Hay más, pero explicarlo no es fácil. Puede que alguien nos tenga simpatía, nos desee lo mejor, se identifique con nosotros y nos ame, incluso, al menos de vez en cuando. Este hecho, acaso insólito, acaso corriente, nos convierte en algo singular y extraordinario. No estoy diciendo que alguien nos ama porque somos extraordinarios, que eso sería vanidad de vanidades, sino lo contrario: es el hecho de que nos amen lo que nos convierte en extraordinarios. Es el amor el que troca en extraordinario al objeto amado, al distinguirlo. Está bien que a uno le amen. Resulta saludable.
Cambio de tercio, sin cambiar de tema, porque todo trata sobre fobias y filias, amores e inquinas. Sobre juicios más o menos universales. Resulta que a muchos no les ha gustado que Ana María Tejeiro y, en especial, la Infanta Cristina se hayan ido de rositas tras el juicio del caso Nóos. Repaso el núcleo y los arrabales del delito sin alterarme. No hallo ningún detalle que tenga valor en sí mismo, pero no me molesta, en absoluto, que esas dos mujeres se aferren a su derecho a ser, aunque quizá no lo sean, lo que la sociedad en su conjunto facilita que sean. Dos auténticos floreros.

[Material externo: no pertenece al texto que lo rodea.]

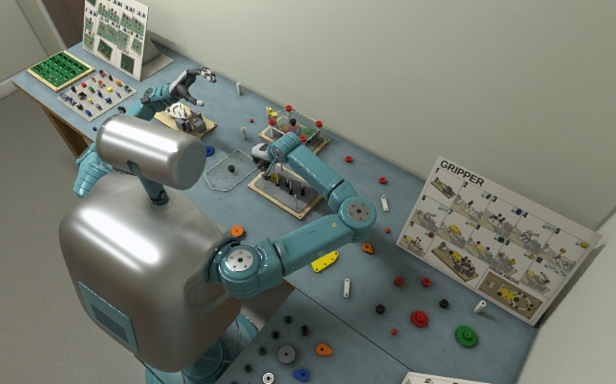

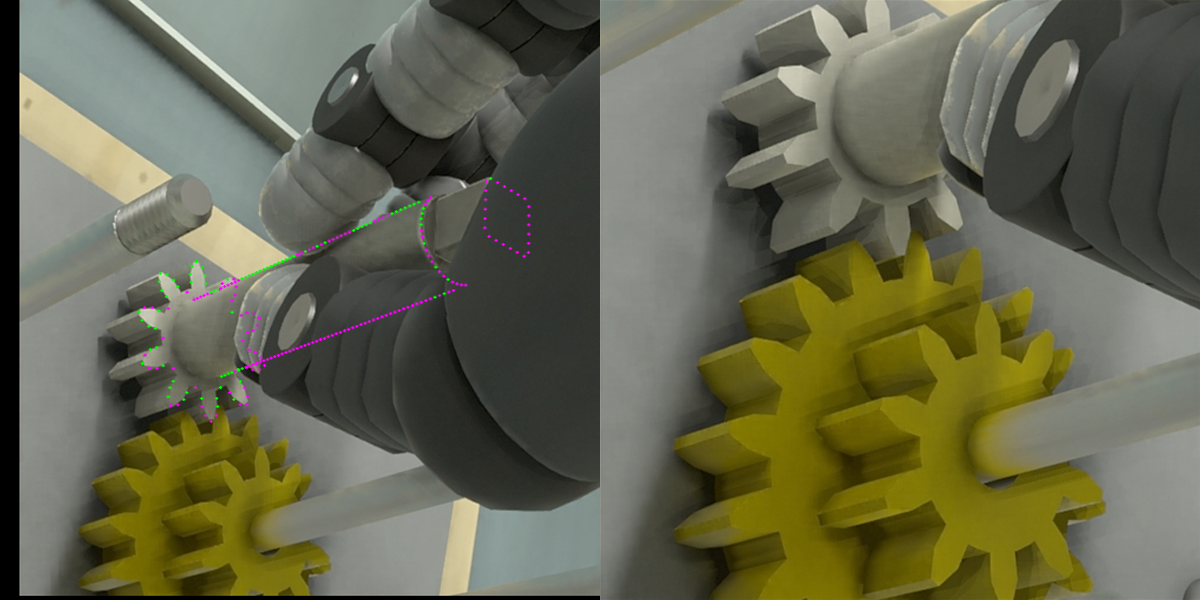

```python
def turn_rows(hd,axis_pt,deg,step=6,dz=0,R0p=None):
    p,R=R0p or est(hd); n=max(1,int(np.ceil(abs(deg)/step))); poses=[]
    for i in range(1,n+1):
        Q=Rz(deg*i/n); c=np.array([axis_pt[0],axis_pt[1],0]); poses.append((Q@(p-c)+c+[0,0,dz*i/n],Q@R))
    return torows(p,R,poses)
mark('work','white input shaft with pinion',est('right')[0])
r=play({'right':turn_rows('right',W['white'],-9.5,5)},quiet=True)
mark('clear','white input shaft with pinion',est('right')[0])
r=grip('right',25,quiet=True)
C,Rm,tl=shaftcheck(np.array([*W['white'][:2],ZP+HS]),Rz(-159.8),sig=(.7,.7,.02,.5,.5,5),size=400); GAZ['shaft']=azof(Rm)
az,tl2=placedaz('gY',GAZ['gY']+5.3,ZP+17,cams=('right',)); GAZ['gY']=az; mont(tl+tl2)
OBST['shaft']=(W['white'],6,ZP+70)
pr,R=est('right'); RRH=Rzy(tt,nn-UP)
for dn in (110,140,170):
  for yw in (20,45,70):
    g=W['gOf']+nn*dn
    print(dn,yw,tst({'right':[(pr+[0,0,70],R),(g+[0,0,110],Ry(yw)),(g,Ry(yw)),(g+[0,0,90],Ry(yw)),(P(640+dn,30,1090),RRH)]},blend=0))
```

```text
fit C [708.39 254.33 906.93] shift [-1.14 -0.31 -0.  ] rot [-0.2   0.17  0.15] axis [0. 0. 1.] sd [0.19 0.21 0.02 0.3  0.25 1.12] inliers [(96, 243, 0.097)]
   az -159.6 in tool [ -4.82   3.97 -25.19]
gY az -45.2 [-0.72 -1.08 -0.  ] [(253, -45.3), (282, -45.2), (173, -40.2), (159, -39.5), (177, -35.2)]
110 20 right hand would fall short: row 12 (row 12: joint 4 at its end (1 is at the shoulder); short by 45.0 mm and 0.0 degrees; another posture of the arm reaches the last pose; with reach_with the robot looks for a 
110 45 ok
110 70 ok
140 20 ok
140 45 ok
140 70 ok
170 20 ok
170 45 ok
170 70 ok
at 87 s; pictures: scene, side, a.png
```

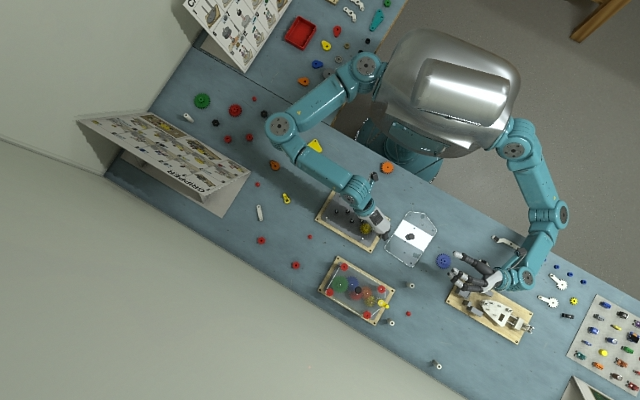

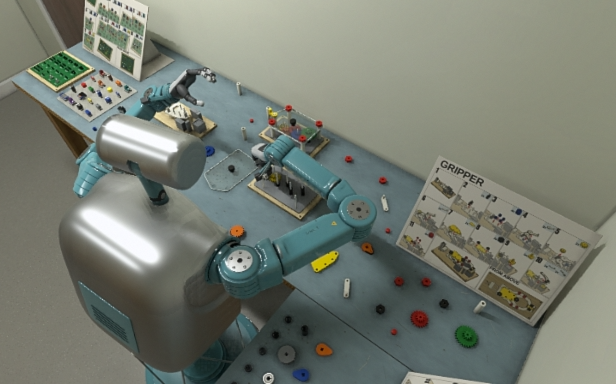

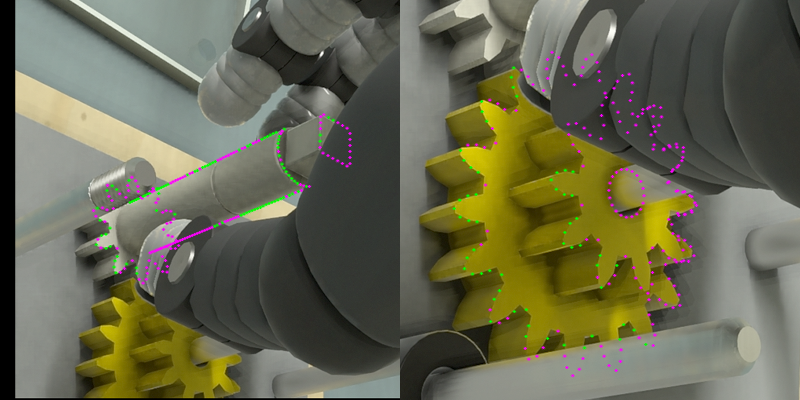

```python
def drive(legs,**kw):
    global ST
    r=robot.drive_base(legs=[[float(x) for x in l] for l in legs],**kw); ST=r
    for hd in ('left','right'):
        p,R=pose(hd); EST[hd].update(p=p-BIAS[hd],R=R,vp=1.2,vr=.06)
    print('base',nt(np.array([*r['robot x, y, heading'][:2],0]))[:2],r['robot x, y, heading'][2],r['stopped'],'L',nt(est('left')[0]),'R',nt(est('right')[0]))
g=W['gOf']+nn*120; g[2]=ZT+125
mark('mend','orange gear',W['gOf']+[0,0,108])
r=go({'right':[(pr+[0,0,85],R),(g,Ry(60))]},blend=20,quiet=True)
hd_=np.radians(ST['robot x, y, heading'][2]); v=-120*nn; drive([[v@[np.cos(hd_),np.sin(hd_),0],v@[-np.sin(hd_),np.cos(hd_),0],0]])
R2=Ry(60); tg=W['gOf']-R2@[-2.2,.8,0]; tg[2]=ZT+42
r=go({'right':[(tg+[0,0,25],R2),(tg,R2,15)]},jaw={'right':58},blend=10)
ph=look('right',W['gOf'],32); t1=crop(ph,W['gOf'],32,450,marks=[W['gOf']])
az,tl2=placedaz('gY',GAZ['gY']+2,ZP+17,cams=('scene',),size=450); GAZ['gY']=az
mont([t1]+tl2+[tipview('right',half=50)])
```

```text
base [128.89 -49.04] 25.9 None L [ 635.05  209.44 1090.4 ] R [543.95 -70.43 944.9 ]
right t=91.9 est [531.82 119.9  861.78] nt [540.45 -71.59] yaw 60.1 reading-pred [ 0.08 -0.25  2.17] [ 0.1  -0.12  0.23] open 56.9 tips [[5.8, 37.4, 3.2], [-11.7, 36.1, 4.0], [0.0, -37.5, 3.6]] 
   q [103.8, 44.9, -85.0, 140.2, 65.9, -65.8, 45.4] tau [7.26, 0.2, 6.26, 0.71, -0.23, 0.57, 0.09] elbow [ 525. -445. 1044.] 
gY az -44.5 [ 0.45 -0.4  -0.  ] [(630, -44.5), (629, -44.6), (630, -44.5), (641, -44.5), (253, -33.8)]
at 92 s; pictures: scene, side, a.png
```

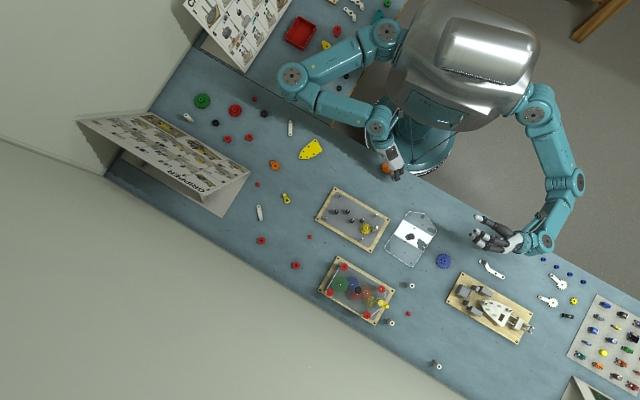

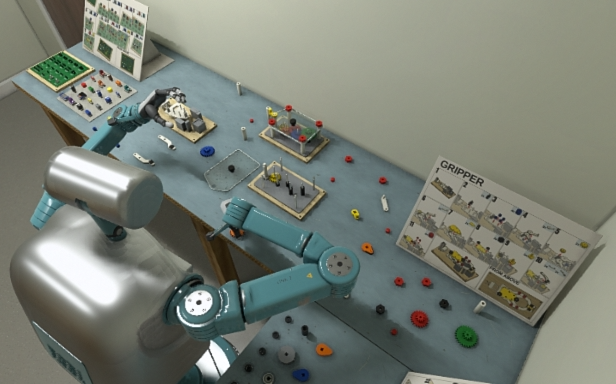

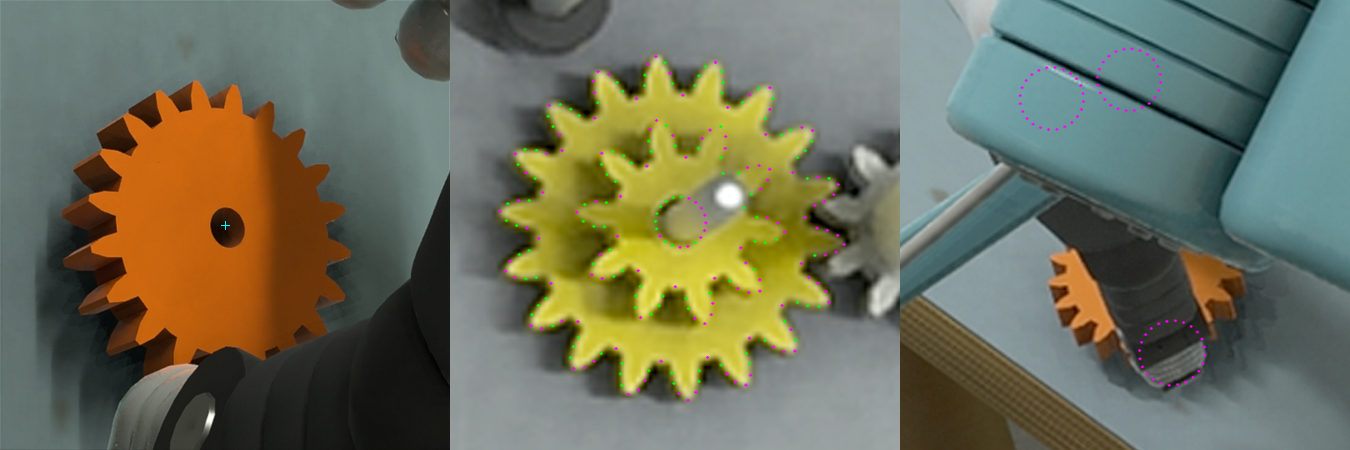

Luego están los condenados, unos vividores cínicos y desahogados. O el fiscal y los abogados, que se pasaron el juicio levitando y no quieren dejar de hacerlo. La acusación popular, sin embargo, anda por los suelos; pero es que la ejerció Manos Limpias, ese vergonzoso eufemismo. Nos queda nuestro héroe local, también caído. En efecto, el juez Castro, quizá como corolario a tantos folios de amor y desamor prosaicos, ha acabado apelando al lugar común de los floreros, que suele ser una mesa camilla en algún rincón de la trastienda, para descalificar, así, a las tres jueces que dictaron la sentencia. Mal hecho. Confirmo que la gente confunde la realidad judicial con la realidad a secas y me digo que los floreros, al menos, sí que ocupan el lugar exacto, siempre húmedo, para el que fueron concebidos. No me parece poco, sino todo lo contrario.